Когда по доставке в крепость его обыскивали в комендантской камере, хихикающий Сукин вытащил из-за борта его мундира маленький английский пистолет, заряженный на оба ствола.

Он сам удивился, увидев этот пистолет. Он забыл о нем. Это было во дворе Московского полка. Взбесившийся якобинец из недорослей, Шепин-Ростовский, носился по плацу, увешанный оружием. Сбоку у него висела шпага, а в правой руке кривая сабля, забрызганная кровью Фредерикса и Шеншина, в левой кинжал и пистолет. Он был смешон и страшен, как помешавшийся мясник.

Бестужев отнял у него пистолет и сунул за пазуху.

Нужно было вспомнить о нем раньше, когда через стол протянулась испуганная потная рука. Нужно было выпустить оба заряда в лицо, призрачно плававшее в желтой слизи декабря.

Но об этом было поздно жалеть. Оставалась последняя надежда. О ней он думал, когда писал месяц назад Воронцову: «Прошу, ваше сиятельство, ходатайствовать о переводе из гарнизона, где я осужден тлеть без случаев к отличиям, в какой-либо полк, в рядах которого можно положить голову с честью».

Просьба была исполнена. Старый, добросердечный, рассеянный Розен согласился взять опального в свой полк, отправлявшийся на высадку к мысу Адлер.

Мыс Адлер был впереди по носу шлюпа. Оттуда текла, вздрагивая сельдяной чешуей, трепетная лунная дорожка, и на ней, у самого горизонта, вытянулся узкий темный язычок выступающего берега.

На этом клочке земли для него была приготовлена наутро беспроигрышная лотерея. Выигрышем была отставка. Он выигрывал ее равно и жизнью и смертью.

Он оглянулся за корму. Там струилась такая же живая, золотая тропинка. Она была прямым путем к родине. Она струилась к Крыму, к киммерийским степям. Оттуда, через Дикое поле, древние кочевые тракты сбегались к Москве.

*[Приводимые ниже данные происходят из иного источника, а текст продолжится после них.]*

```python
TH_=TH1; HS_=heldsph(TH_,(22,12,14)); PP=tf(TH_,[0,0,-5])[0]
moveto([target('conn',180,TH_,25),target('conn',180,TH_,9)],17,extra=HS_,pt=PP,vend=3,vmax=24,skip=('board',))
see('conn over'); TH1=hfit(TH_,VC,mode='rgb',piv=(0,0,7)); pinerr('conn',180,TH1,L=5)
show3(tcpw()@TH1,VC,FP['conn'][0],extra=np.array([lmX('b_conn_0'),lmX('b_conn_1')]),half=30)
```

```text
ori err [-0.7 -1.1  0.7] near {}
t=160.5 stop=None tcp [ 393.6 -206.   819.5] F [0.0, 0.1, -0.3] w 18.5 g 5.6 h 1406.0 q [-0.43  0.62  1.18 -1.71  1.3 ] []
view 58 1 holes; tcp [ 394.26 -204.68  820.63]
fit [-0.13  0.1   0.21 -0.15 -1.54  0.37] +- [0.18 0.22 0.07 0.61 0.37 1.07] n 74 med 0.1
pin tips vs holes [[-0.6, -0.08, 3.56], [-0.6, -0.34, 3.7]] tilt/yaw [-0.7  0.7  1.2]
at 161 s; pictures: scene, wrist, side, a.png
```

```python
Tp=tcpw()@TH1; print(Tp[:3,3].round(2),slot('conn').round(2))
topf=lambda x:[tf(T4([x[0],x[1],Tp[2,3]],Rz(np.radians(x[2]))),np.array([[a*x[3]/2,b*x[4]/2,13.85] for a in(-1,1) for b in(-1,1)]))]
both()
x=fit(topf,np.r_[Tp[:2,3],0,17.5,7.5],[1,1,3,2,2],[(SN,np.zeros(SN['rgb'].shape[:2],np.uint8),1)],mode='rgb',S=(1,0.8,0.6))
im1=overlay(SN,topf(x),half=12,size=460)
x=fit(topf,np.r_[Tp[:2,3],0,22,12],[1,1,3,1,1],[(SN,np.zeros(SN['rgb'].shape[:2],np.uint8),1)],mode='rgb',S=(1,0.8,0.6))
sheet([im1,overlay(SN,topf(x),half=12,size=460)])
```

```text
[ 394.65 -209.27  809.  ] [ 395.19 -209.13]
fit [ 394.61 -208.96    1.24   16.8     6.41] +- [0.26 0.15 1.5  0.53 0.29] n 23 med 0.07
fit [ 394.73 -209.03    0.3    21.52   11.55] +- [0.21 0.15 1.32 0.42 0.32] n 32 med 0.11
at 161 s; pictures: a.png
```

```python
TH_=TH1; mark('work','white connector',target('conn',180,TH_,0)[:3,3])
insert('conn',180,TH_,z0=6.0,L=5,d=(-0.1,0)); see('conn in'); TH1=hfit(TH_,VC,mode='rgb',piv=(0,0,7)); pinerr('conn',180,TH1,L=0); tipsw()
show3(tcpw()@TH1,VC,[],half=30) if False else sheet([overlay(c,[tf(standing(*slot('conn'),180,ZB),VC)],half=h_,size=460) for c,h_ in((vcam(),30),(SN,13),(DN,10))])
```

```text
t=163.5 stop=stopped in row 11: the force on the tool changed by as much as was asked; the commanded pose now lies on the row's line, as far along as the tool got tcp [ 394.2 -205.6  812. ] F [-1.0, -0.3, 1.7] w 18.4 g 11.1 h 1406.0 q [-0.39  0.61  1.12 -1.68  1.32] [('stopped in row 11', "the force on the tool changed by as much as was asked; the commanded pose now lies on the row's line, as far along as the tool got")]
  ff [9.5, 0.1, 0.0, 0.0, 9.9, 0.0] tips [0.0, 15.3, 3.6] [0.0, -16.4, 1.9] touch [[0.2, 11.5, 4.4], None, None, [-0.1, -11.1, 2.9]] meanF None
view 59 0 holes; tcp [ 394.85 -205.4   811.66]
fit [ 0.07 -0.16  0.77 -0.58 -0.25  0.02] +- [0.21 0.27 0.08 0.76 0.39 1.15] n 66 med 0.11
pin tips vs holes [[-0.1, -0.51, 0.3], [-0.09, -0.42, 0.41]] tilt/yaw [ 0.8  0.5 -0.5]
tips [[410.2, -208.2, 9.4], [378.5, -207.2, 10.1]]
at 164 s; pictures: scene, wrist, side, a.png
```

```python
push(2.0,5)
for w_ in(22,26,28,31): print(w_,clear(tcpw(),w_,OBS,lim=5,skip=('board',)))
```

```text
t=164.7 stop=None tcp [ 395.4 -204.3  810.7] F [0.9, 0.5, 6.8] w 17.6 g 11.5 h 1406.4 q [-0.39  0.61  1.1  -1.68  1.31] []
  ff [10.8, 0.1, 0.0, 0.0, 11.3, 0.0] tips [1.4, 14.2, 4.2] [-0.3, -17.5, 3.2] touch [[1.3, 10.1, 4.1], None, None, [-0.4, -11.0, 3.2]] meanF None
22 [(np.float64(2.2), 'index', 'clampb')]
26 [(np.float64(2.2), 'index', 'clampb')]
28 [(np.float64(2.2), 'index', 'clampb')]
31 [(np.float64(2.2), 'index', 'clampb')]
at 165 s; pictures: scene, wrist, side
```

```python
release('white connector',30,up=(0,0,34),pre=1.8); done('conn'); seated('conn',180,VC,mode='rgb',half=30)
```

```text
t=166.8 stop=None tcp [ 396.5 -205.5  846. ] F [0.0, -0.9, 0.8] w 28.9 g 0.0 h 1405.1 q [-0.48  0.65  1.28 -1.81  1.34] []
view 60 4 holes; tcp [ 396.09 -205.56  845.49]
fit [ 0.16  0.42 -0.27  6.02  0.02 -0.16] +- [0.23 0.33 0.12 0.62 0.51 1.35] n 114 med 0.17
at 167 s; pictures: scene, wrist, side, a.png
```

Сорок судов высадочного отряда черными дельфинами ныряли в лунном омуте. Каждое несло груз надежд и отчаяния. На каждом были такие же игроки, как он. Они так же стояли, убаюкиваемые колыбельной дрожью палубы, и смотрели на мыс.

Внезапно он прислушался. Чуть слышный шорох, казалось от вытянутых вантин, зашептал ему в уши. Он старался понять нестройные звуки и вдруг почувствовал, что голос идет изнутри его. Он рождался медленно, как прорастающее в земле зерно, и пускал ростки. И когда он стал явным, Бестужев испуганно оглянулся, будто кто-нибудь мог подслушать его, сгорбил плечи и, шатаясь, спустился в теплую сырость каюты.